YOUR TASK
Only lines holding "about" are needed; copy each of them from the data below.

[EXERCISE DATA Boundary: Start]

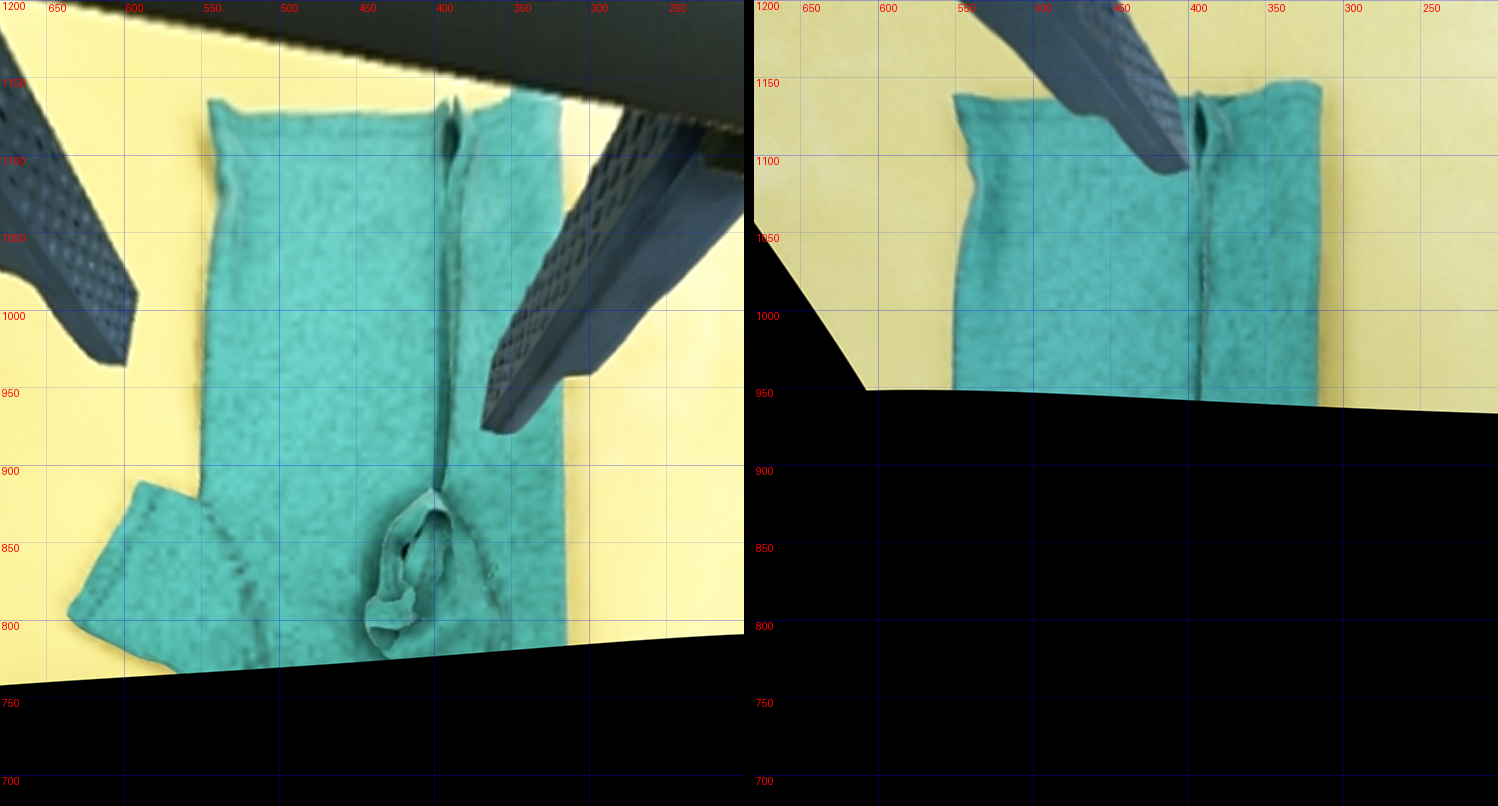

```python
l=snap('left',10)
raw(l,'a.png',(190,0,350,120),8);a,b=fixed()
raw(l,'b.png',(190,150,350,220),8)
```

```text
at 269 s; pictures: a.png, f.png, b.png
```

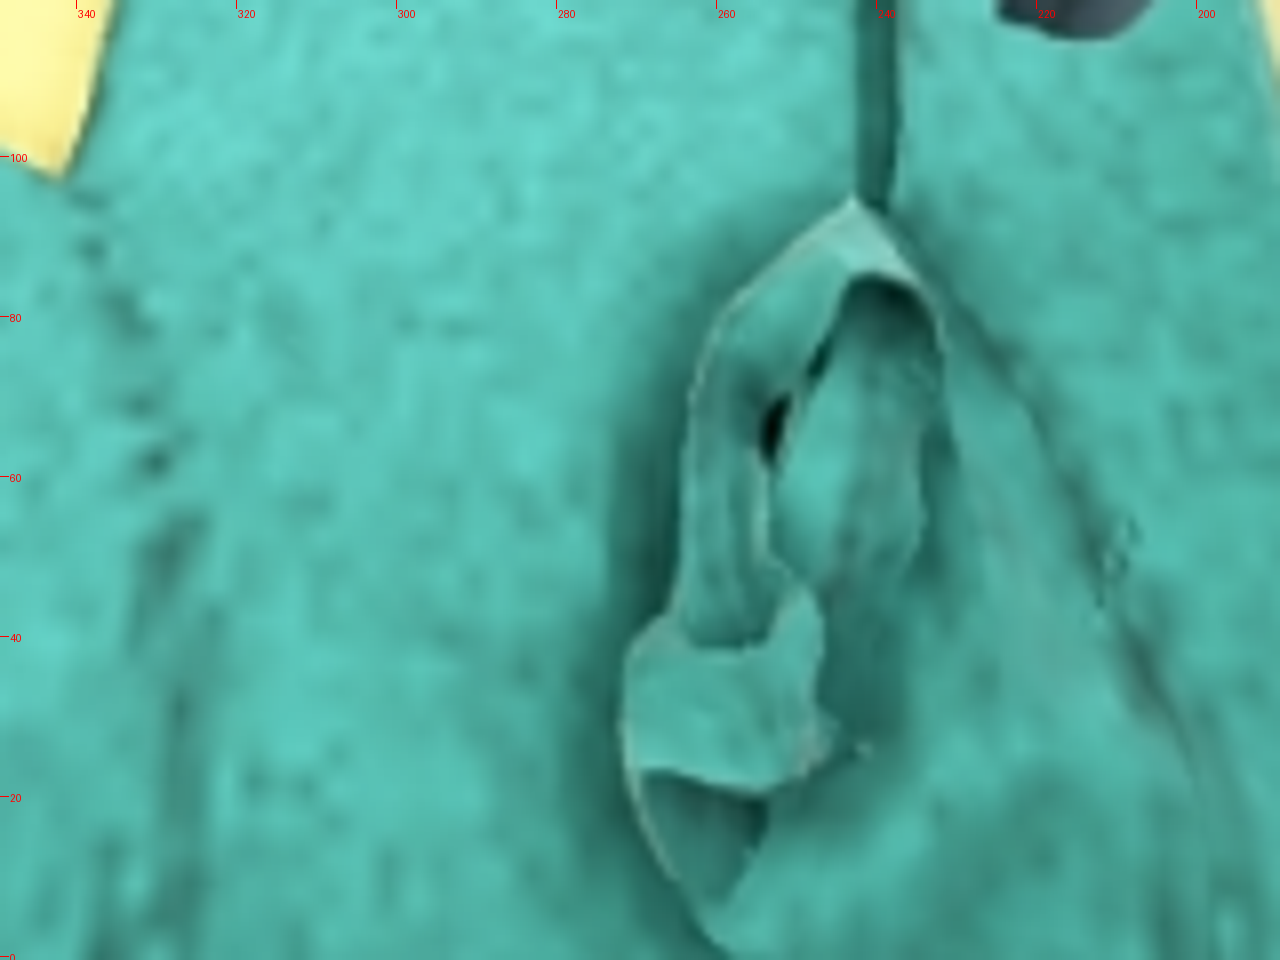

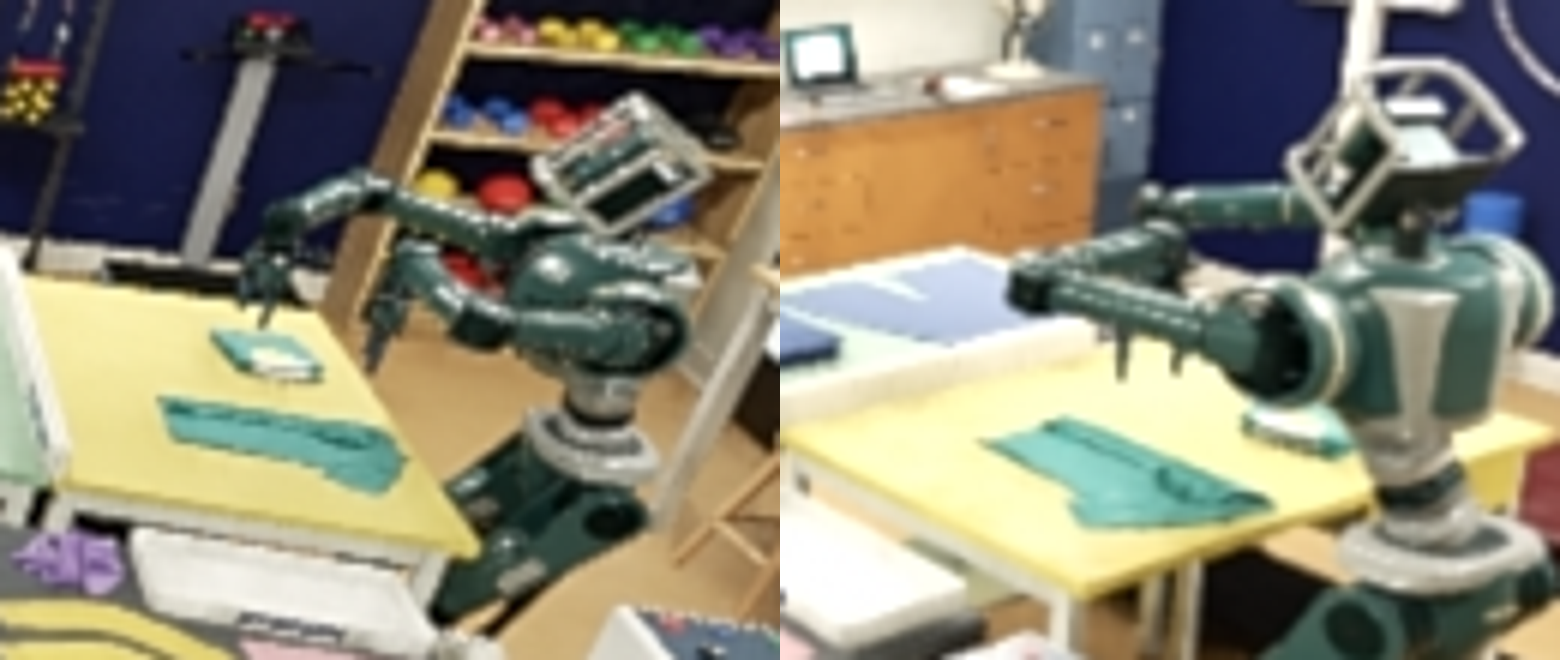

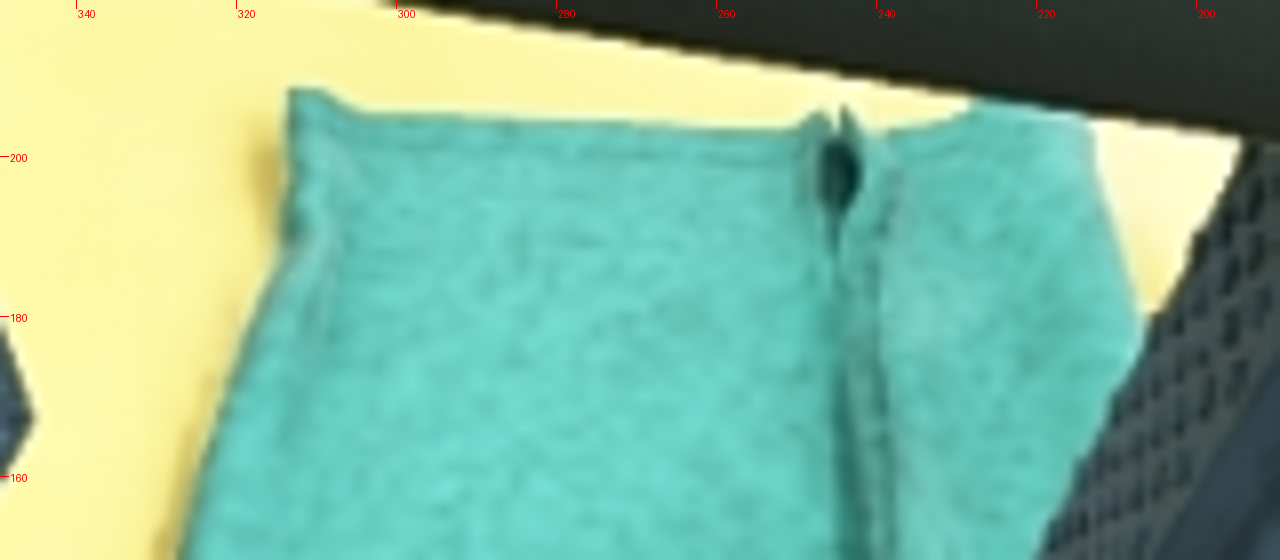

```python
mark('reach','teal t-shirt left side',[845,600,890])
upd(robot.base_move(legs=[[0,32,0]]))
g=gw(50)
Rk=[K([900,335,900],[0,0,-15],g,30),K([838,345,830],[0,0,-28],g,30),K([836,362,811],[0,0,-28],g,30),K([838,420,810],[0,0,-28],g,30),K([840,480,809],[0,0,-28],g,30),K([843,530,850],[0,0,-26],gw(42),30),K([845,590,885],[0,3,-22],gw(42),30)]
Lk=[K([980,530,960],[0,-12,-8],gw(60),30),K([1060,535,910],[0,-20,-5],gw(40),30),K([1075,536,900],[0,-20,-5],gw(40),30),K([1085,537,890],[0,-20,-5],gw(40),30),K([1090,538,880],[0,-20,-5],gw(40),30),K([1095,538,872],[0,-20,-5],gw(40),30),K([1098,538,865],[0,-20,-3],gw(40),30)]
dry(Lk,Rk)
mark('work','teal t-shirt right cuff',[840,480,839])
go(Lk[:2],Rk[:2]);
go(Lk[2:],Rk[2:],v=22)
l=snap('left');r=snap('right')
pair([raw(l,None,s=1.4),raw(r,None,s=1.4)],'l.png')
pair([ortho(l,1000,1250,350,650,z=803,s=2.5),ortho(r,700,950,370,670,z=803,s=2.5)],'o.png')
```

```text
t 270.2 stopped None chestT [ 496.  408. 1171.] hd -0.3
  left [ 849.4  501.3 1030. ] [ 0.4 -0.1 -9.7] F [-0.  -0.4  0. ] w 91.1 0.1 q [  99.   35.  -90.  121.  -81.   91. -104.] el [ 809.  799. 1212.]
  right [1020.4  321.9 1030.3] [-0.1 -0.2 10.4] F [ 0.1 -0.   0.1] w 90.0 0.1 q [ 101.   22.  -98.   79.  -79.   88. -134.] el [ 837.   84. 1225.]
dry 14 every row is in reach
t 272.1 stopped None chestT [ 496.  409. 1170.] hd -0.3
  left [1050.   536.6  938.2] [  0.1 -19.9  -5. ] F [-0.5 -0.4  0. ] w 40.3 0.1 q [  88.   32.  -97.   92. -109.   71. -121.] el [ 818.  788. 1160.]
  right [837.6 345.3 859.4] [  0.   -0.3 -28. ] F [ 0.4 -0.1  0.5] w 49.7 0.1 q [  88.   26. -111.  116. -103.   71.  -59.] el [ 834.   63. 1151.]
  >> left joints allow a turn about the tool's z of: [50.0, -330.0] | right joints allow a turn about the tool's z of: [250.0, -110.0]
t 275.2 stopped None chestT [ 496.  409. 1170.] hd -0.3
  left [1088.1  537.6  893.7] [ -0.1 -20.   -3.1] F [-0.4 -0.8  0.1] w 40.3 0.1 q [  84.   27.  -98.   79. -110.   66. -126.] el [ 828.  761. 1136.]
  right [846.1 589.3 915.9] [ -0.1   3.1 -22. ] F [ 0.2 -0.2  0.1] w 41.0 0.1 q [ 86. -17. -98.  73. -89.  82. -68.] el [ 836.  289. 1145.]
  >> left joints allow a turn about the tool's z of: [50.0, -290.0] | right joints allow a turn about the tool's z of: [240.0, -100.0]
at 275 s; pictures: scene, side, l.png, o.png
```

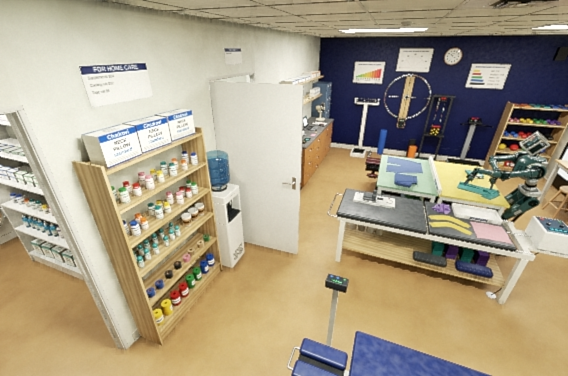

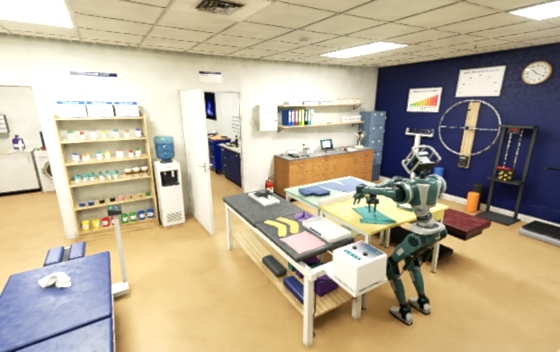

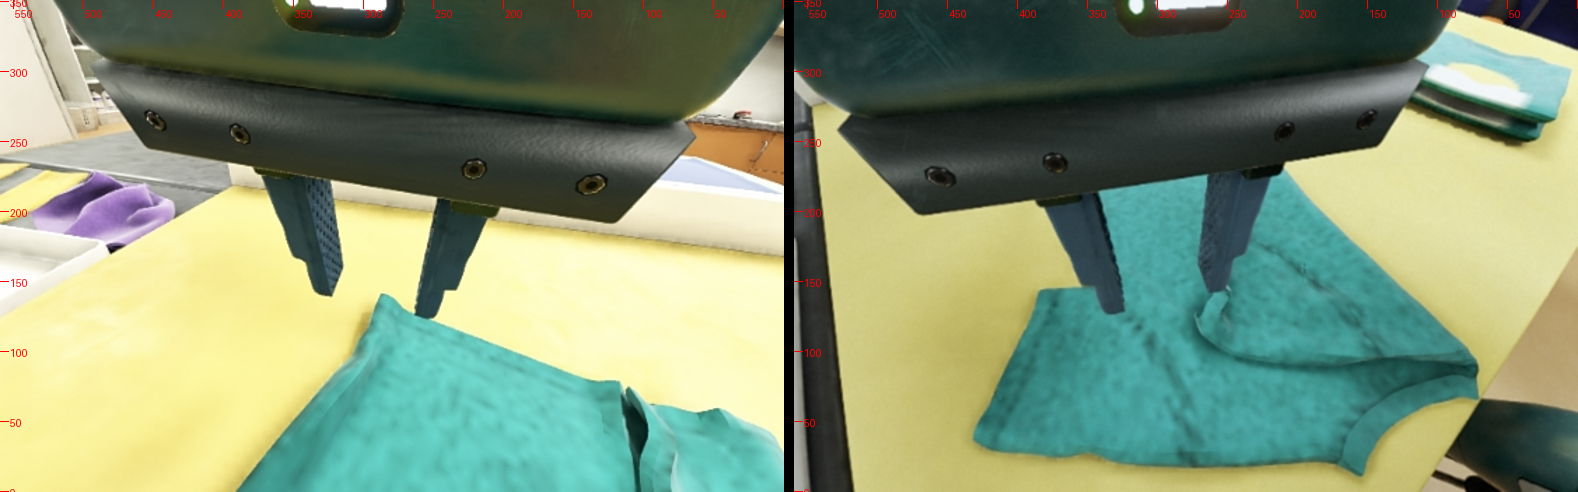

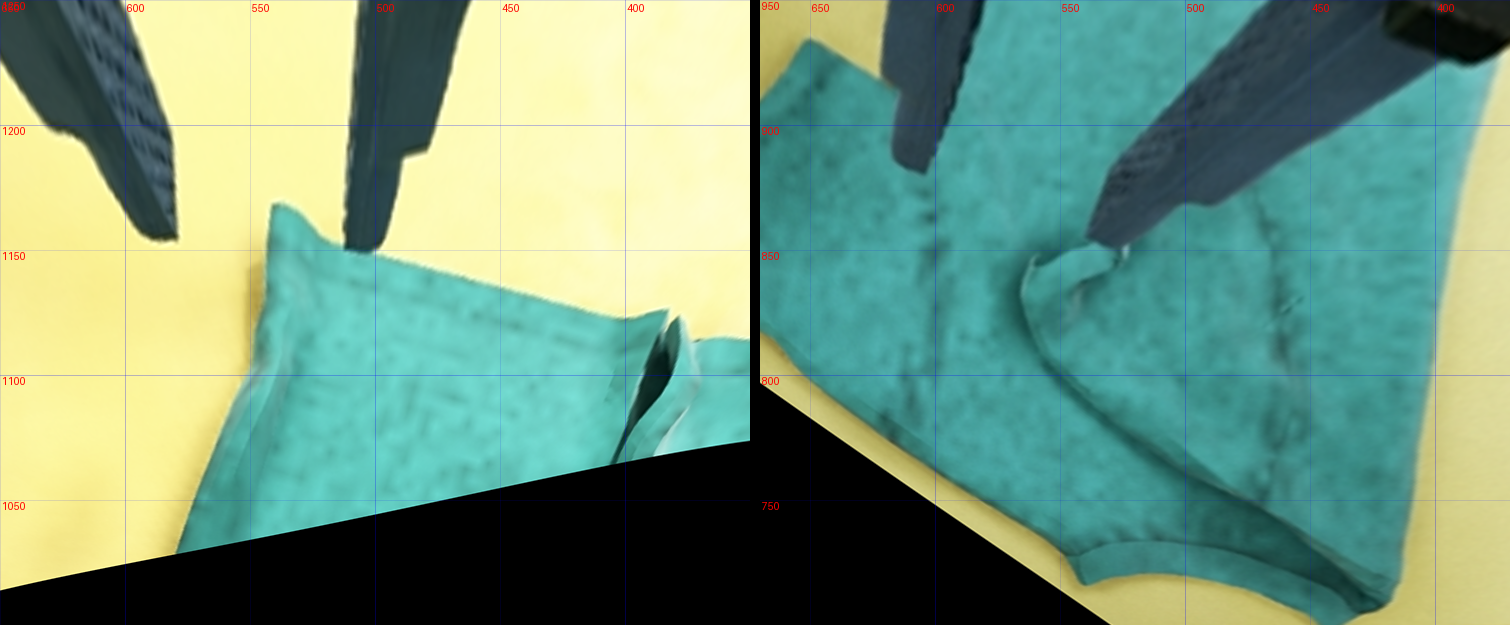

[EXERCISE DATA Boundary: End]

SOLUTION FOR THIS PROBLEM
  >> left joints allow a turn about the tool's z of: [50.0, -330.0] | right joints allow a turn about the tool's z of: [250.0, -110.0]
  >> left joints allow a turn about the tool's z of: [50.0, -290.0] | right joints allow a turn about the tool's z of: [240.0, -100.0]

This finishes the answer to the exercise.